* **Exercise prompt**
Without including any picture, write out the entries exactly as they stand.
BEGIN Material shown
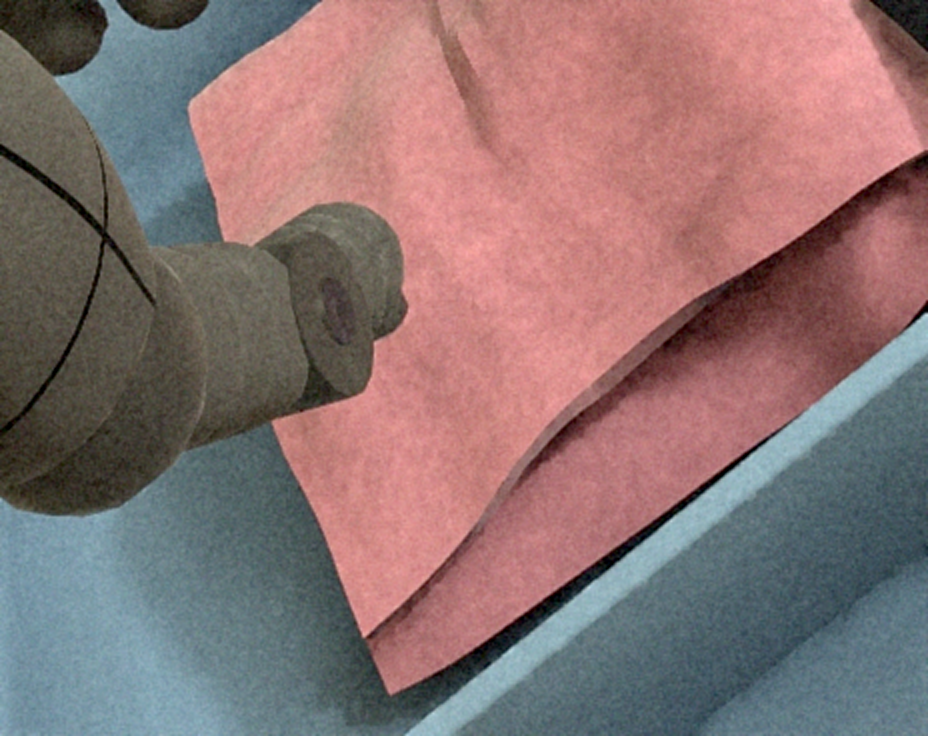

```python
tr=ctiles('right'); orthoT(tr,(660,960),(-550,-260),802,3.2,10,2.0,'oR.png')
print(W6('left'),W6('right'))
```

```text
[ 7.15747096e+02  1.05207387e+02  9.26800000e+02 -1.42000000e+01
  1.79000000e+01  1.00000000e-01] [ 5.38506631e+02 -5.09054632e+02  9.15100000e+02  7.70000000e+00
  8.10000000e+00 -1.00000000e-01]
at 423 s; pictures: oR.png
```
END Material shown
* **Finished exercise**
```python
tr=ctiles('right'); orthoT(tr,(660,960),(-550,-260),802,3.2,10,2.0,'oR.png')
print(W6('left'),W6('right'))
```

```text
[ 7.15747096e+02  1.05207387e+02  9.26800000e+02 -1.42000000e+01
  1.79000000e+01  1.00000000e-01] [ 5.38506631e+02 -5.09054632e+02  9.15100000e+02  7.70000000e+00
  8.10000000e+00 -1.00000000e-01]
at 423 s; pictures: oR.png
```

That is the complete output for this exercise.